The results of Table 3 show that the number of years on farming activities is positively and significantly related to the insurance adaptation practice, suggesting that a farmer with more farming experience would be more likely to buy insurance.

The regression results show that the coefficient on the level of education of the farmer is positive and significant. According to the estimated odds ratio of ‘Higheduc,’ the high educated group is 2.68 times as likely to buy the weather index insurance compared to the (omitted) low educated group. This is expected as education equips one with a better understanding of the insurance policy details and of how to process information provided by different sources regarding the weather index insurance. Thus, better-educated household heads are more responsive to the crop insurance program.

The household income variable shows a negative and significant coefficient (−0.99). This is a surprising finding, and the expectation is that a richer farmer would be more likely to buy insurance. However, the demand for buying insurance may be influenced by many factors (Wang et al. 2015).
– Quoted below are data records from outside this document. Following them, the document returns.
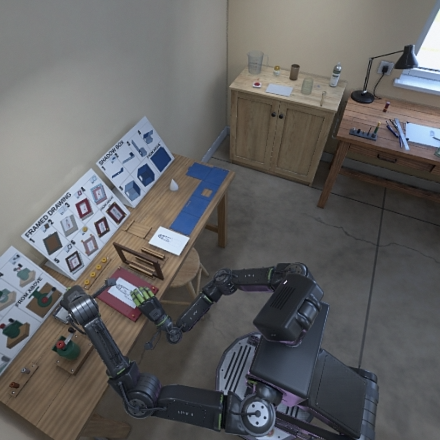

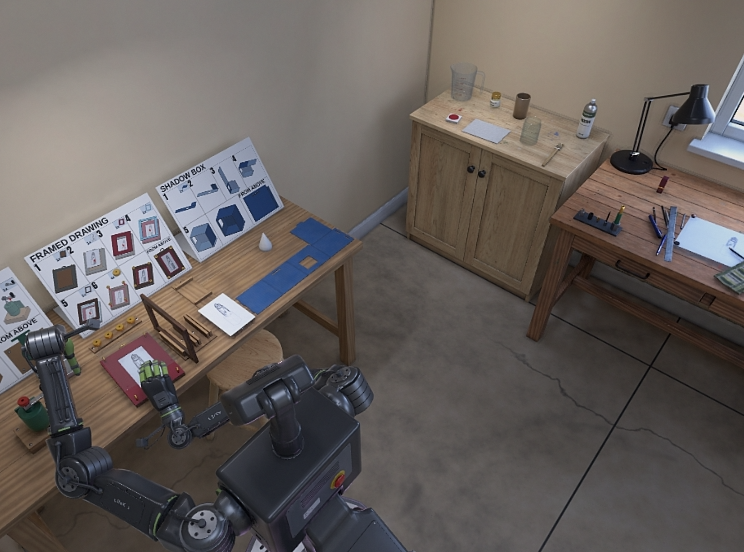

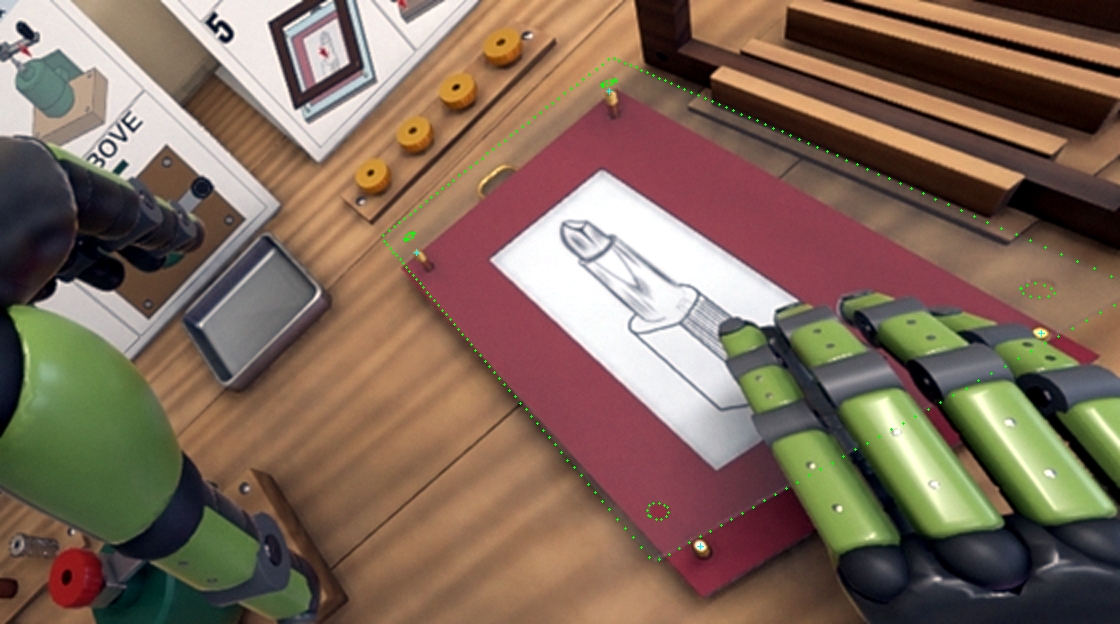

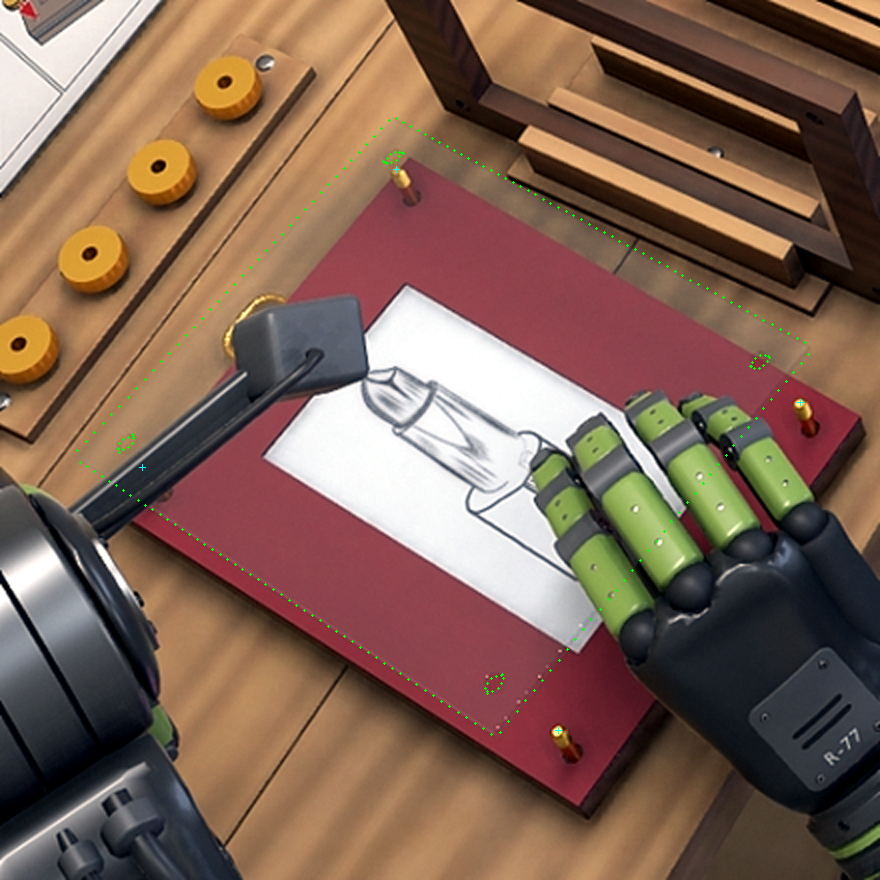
The awareness of future loss caused by climate change is positively and significantly related to the decision of purchasing weather index insurance, showing that farmers who have a high crop loss estimate are more likely to purchase wheat drought weather index insurance. Several studies have found that farmers’ awareness and perceptions positively and significantly affected their decisions to adopt adaptation measures (Araya and Adjaye 2001; Tenge and Hella 2004; Hassan and Nhemachena 2008).

5 Conclusions

This study analyzed actual adaptation choices toward the drought hazard made by farmers in China along with factors influencing their choices of adaptation measures. We found that most farmers in our study area were aware of climate change and they were taking measures to reduce the potential negative impact of drought. The main practices actually followed by farmers were mostly taken in combination with other measures and not alone. The major adaptation options included planting drought-resistant crop varieties, increasing investments in irrigation infrastructure, and purchasing weather index insurance.

The regression results show that factors influencing farmers’ adoption of different adaptation strategies varied. Men were more likely to adopt new technologies on water conservation and to increase investments in irrigation infrastructure. Farmers’ educational levels were positively and significantly related to increasing investments in irrigation infrastructure, crop diversification, and purchasing weather index crop insurance. This implies that better-educated farmers are more likely to adapt better to the drought hazard. Farmers’ perceptions of climate change and its impact were positively associated with their adoption of adaptation measures such as planting new drought-resistant crop varieties and increasing investments in irrigation infrastructure. Other factors explaining farmers’ choices of adaptation measures include farming experience, farm size, and household income. Government policy should target improving the significant determinants outlined above to boost farmers’ adaptation and hence to reduce vulnerability (Sarker et al. 2013).